Weitere Ansatzpunkte waren Product Discovery, Product Teams, Produktmanagement, Kundenkontakt, OKRs und Journeys:
- Product Discovery: Solides Problemverständnis und Empathie durch Beobachtung bzw. Mitarbeit vor Ort im Metro-Markt oder bei Metro-Kund:innen.
- Product Teams: Crossfunktionale Teams, die in der Lage sind, mit Daten und Metriken, z.B. zum Nutzungsverhalten, zu arbeiten. Product Coaches unterstützen die Teams dabei, die Produktstrategie mit Zweck, Ziele und Metriken zu definieren. Die Product Teams haben im besten Fall keine formale Führungskraft. Jede Person hat Entscheidungsbefugnis für ihre Themen. Die Teams sind so organisiert, dass sie mit Abhängigkeiten gut umgehen können.

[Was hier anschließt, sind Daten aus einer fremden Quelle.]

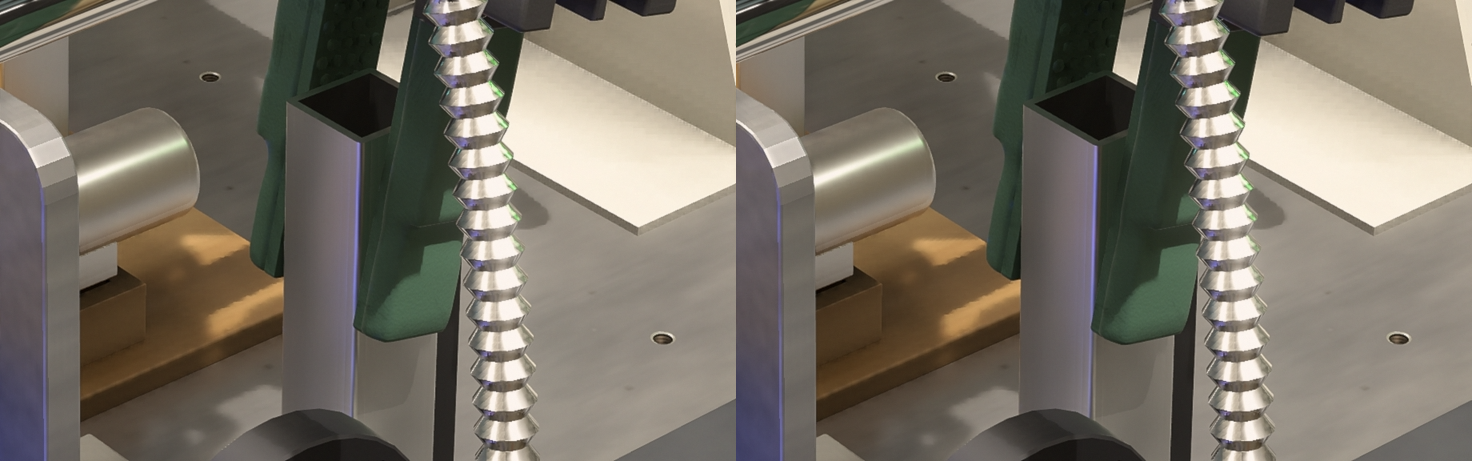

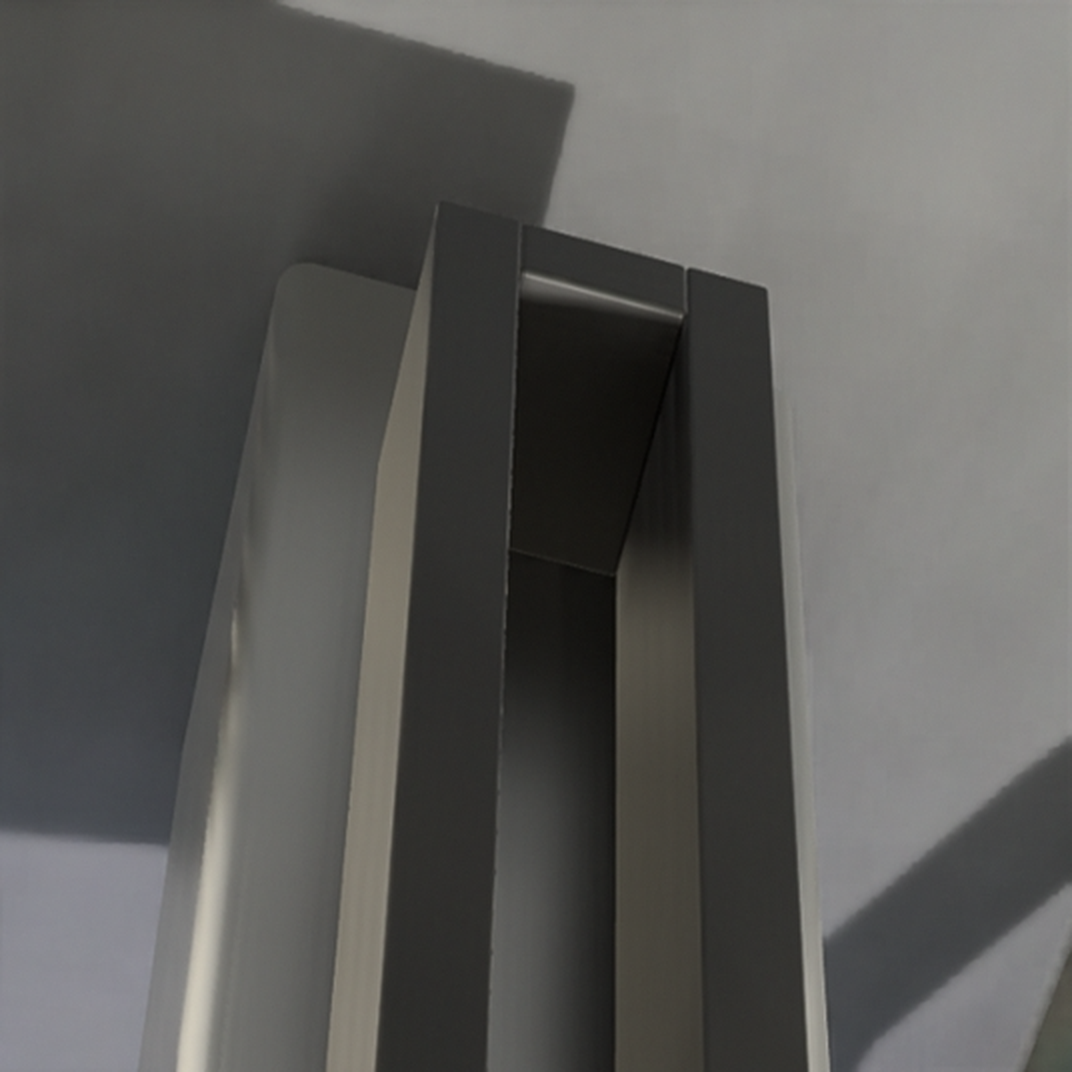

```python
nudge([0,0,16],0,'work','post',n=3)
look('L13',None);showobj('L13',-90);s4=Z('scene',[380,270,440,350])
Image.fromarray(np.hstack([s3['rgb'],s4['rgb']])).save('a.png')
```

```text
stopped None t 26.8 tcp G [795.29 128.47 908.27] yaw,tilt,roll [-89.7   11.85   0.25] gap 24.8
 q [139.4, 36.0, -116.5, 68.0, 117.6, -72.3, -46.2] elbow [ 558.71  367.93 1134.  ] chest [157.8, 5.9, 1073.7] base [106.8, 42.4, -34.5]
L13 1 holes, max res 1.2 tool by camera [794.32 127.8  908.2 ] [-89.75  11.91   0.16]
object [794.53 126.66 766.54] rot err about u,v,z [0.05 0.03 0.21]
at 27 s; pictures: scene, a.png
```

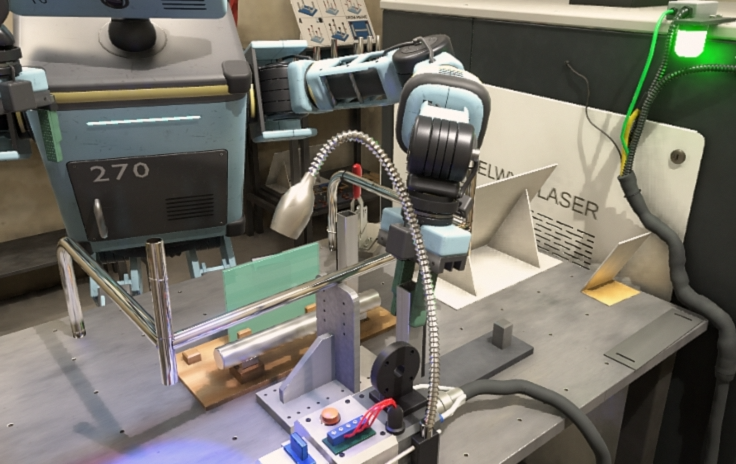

- Produktmanagement: Einführung eines datengetriebenen Produktmanagements
- Kundenkontakt: Gemba-Walks zur Förderung des Kontaktes zwischen Mitarbeitenden und Kund:innen.
- Journeys: Daran wird aktuell gearbeitet.
One Size fits all. Oder? – Stefan Brinkmann (Deutscher Sparkassen und Giroverband)
Stefan Brinkmann schloß die Konferenz mit einem Vortrag über die nutzerzentrierte Weiterentwicklung der Sparkassen Banking App und die Herausforderung, eine App zu entwickeln, die für mehr als 17 Mio Menschen funktionieren muss. Er erläuterte anhand von vielen Beispiele, welche Herausforderungen es dabei gibt und wie sie konkret damit bei der Entwicklung der Sparkassen-App umgegangen sind.
Interessant fand ich, dass große Änderungen beim Launch nicht mit einer großen Marketing-Kommunikation begleitet werden. Änderungen werden veröffentlicht und die Reaktionen von Anwender:innen sowie Presse beobachtet. Stoßen die Änderungen auf positive Resonanz, kann eine verstärkende Marketing-Kommunikation erfolgen. Diese Vorgehensweise bedeutet auch ein Umdenken und Lernen bei den Stakeholder:innen. Der Umgang mit Kundenfeedback will einfach geübt sein. Generell kann man sagen, dass die Entwicklung der Sparkassen-App beeindruckend nutzerzentriert erfolgt. Dabei werden qualitative und quantitative Verfahren genutzt.
Stefan erläuterte die Bedeutung der datenbasierten Personalisierung von Bedienoberflächen für die zukünftige Entwicklung von Produkten. Auf diese Weise kann zukünftig sichergestellt werden, dass die App den unterschiedlichen Bedürfnissen der zahlreichen Zielgruppen gerecht werden kann.
Mein Fazit
Die Working Products 2024 in Hamburg war eine großartige Veranstaltung, die mich mit ihren eindrucksvollen Vorträgen, den intensiven Networking-Möglichkeiten und der tollen Atmosphäre überzeugt hat. Fazit: Sehr empfehlenswert und gerne wieder.